Scapin s’imagine alors en grand chevalier, bravant
l’épaisse végétation, affrontant armes à la main le terrible esprit, et le
terrassant.
Sa victoire sur les forces des ténèbres le verrait
regagner, triomphant, le village, menant une ribambelle de lutins disparus
depuis des siècles et revenant ainsi, grâce à lui, dans la lumière rayonnante
du beau pays de Kohlkopfland, sous les acclamations de la population en délire
devant cet exploit extraordinaire.
-
Scapin est de
retour, venez tous !
-
Il a vaincu les
mauvais esprits de la forêt ! !
- Hourra ! ! Quel courage ce Scapin !
- Je savais bien qu'il était le meilleur de
tous les lutins ! !
Grisé par ces acclamations, Scapin-le-Héros, se
redresse gorgé de fierté en apercevant dans la foule, légèrement en retrait, sa
maman dont les yeux brillent de bonheur devant la soudaine notoriété de son
rejeton.
Scapin soupire les yeux rivés sur l’orée de cette
immense étendue forestière.
Il lui semble entendre la douce musique d’un violon
qui l’attire malgré lui.
Scapin se dirige lentement vers les premiers arbres.
Ceux-ci projettent déjà, sur lui, leur ombre, mais Scapin est résolu, il ira
combattre les esprits de la forêt.
Les premiers arbres franchis, le petit lutin essaie de
se repérer. Difficile, en réalité, car des fougères géantes l’empêchent de voir
devant lui. Il lui faut écarter les lourdes tiges avec ses deux mains pour se
frayer un passage. Levant le nez, il n’aperçoit que les troncs dressés
semblables à des mâts de navires. Les branches de ces titans alourdies par un
feuillage abondant, obstruent la lumière du soleil.
Dans un tel endroit, où diriger ses pas ?
Comment apercevoir l’antre maléfique ?
Entouré de végétation, sans visibilité, Scapin scrute
les bruits environnants et essaie d’en analyser l’origine.
Cette forêt est vraiment très mystérieuse et Scapin
regrette, à ce moment précis, de n’avoir aucun pouvoir salvateur.
« Maintenant, il est trop tard pour revenir en
arrière, se dit-il. En avant ! »
Et, pour se donner du courage, il se met à chanter à
tue-tête. Faux évidemment !
Ses pas d’hésitants, deviennent plus aisés. L’aventure
commence à l’amuser. Soudain, il s’arrête, le cœur battant, tous les sens en
éveil.
Quel est ce bruit ?
Tétanisé par la peur, il n’ose bouger. C’est certain,
un être est là près de lui et l’observe.
- Oh
là, là ! ! pense-t-il déjà beaucoup moins fier.
-
Salut, dit une
petite voix. Que fais-tu ici ?
Les yeux de Scapin s’arrondissent d’étonnement.
-
Jamais
Génie des bois n’aurait une si petite voix, se dit-il pour se rassurer.

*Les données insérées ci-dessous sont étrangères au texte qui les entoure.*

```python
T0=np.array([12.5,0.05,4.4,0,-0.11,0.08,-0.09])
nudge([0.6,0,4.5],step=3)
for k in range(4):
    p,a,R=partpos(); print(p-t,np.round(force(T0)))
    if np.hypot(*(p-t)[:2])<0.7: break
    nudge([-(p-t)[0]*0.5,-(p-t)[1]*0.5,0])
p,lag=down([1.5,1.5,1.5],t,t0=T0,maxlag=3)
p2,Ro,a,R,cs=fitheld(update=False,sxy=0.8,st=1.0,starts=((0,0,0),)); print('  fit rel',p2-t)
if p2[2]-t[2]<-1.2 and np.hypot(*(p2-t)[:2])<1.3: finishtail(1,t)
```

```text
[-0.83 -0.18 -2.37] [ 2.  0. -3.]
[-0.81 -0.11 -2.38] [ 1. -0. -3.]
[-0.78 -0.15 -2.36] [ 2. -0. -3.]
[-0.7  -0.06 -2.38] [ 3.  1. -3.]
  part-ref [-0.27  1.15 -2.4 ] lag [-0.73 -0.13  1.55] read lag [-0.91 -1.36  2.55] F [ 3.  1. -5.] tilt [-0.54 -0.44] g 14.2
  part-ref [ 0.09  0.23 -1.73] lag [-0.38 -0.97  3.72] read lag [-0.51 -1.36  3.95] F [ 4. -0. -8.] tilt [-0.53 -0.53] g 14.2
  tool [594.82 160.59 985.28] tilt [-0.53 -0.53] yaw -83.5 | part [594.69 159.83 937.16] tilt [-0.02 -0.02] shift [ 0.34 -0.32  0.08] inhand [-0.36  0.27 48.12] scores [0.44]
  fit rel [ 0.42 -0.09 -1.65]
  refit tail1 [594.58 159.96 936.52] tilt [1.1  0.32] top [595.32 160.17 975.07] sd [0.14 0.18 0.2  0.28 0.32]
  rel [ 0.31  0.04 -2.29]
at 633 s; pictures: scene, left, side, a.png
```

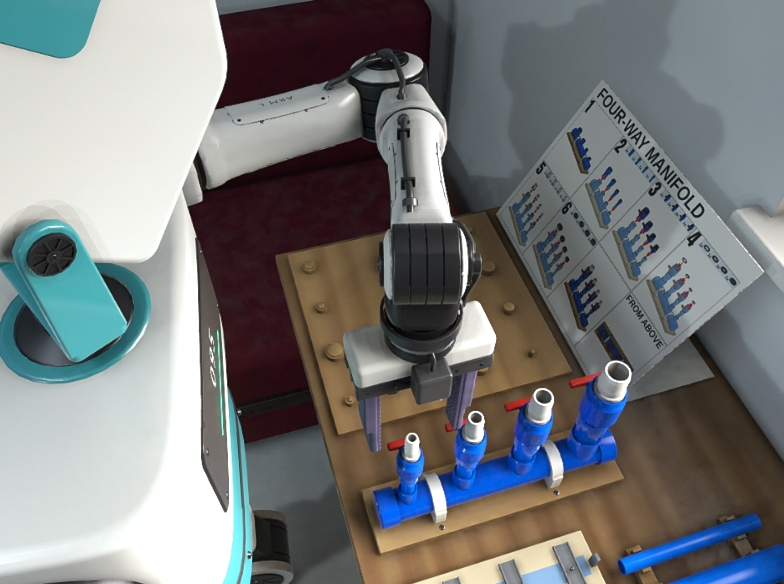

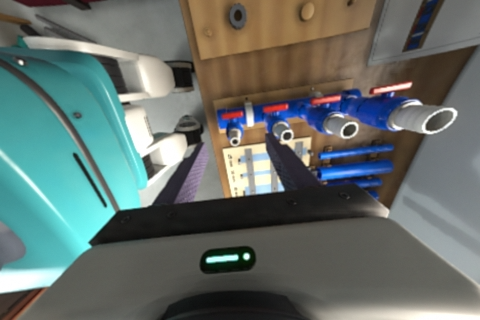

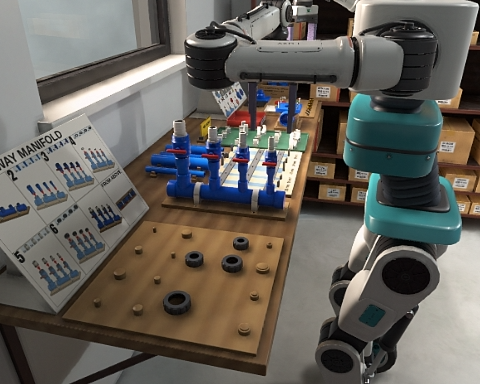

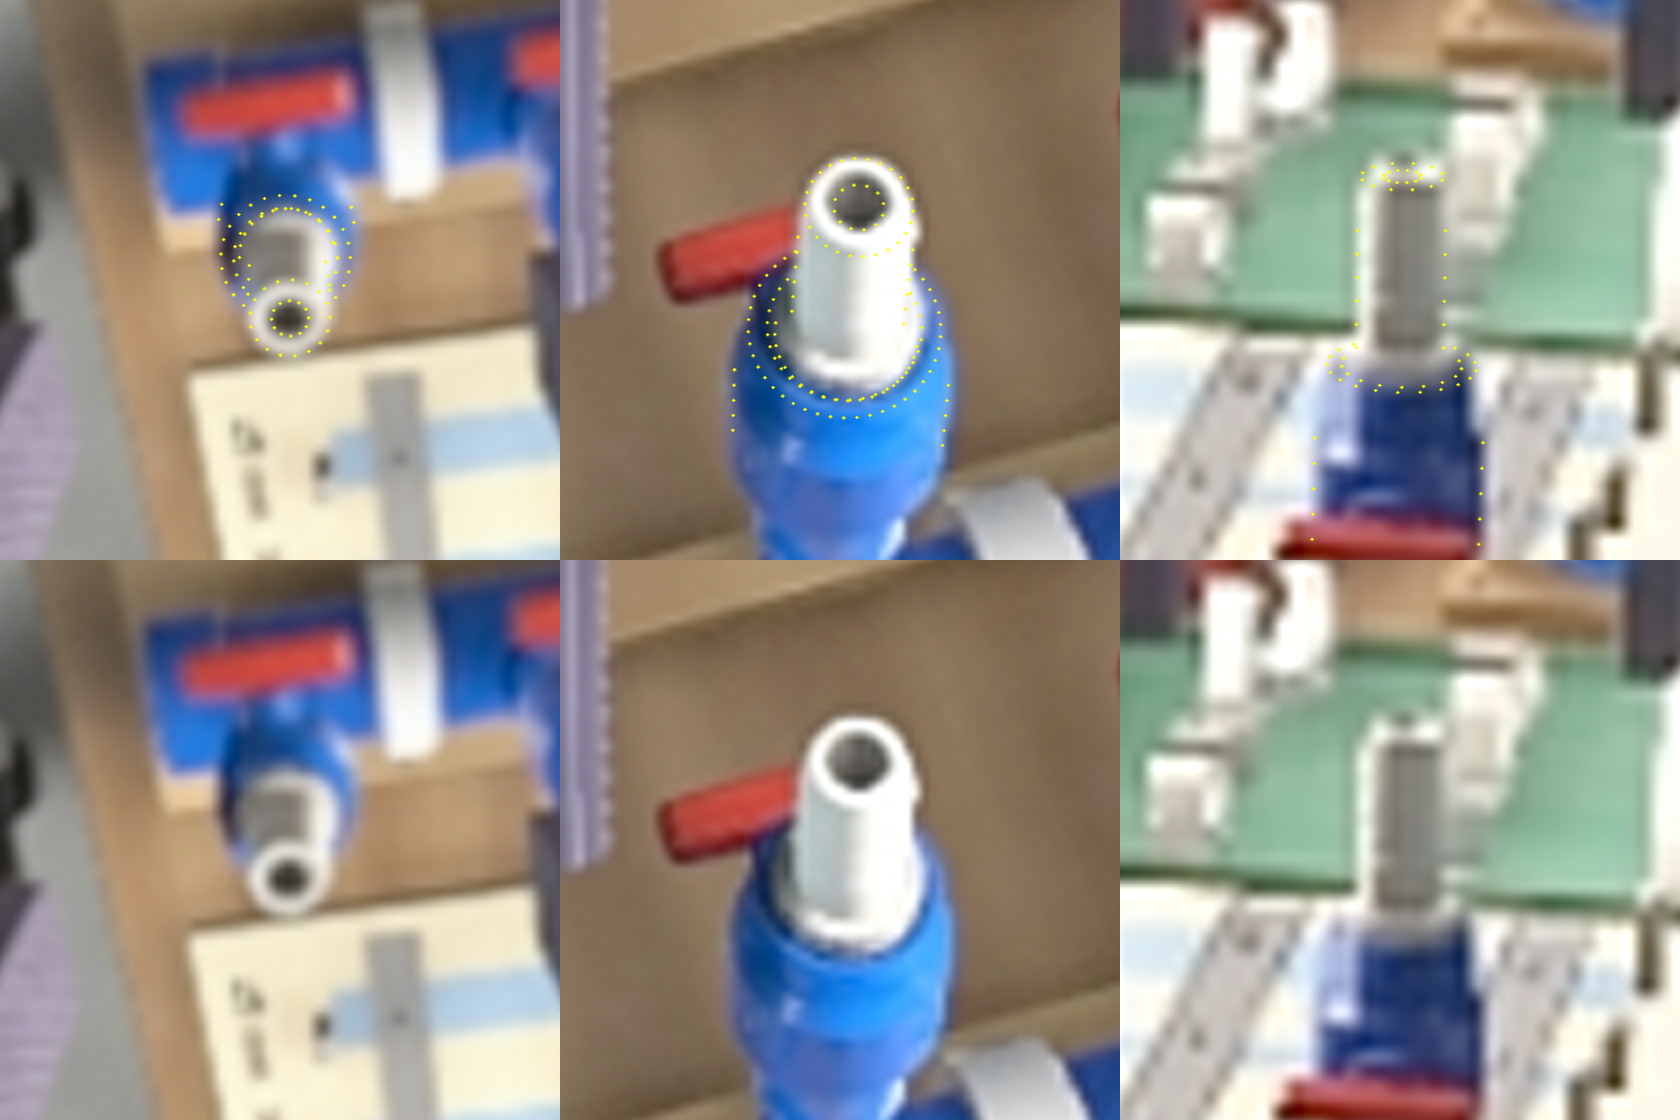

Se retournant, notre héros en herbe se retrouve nez à
nez avec une petite boule de plumes…
-
Bonjour ! se
contente de répéter le volatile. Je suis Douillette, la petite caille. Que
viens-tu faire dans la forêt ? Ne sais-tu pas que les lutins ne doivent
pas s’y aventurer ?
-
Bonjour, répond
Scapin soulagé devant ce tout petit personnage. Je m’appelle Scapin.
Et d’une voix qu’il s’efforce de raffermir pour la
rendre plus brave, il ajoute :
-
Je suis à la
recherche de l’esprit maléfique qui hante cet endroit. Je vais, de ce pas,
délivrer tous les lutins qu’il garde emprisonnés. Sais-tu où il se
trouve ?
-
Un esprit
maléfique dans cette forêt ! reprend incrédule l’oiseau. Non, je ne suis
pas au courant !
Et d’un coup d’aile, Douillette s’élève au-dessus de
la tête de notre petit ami pour disparaître dans les feuillages.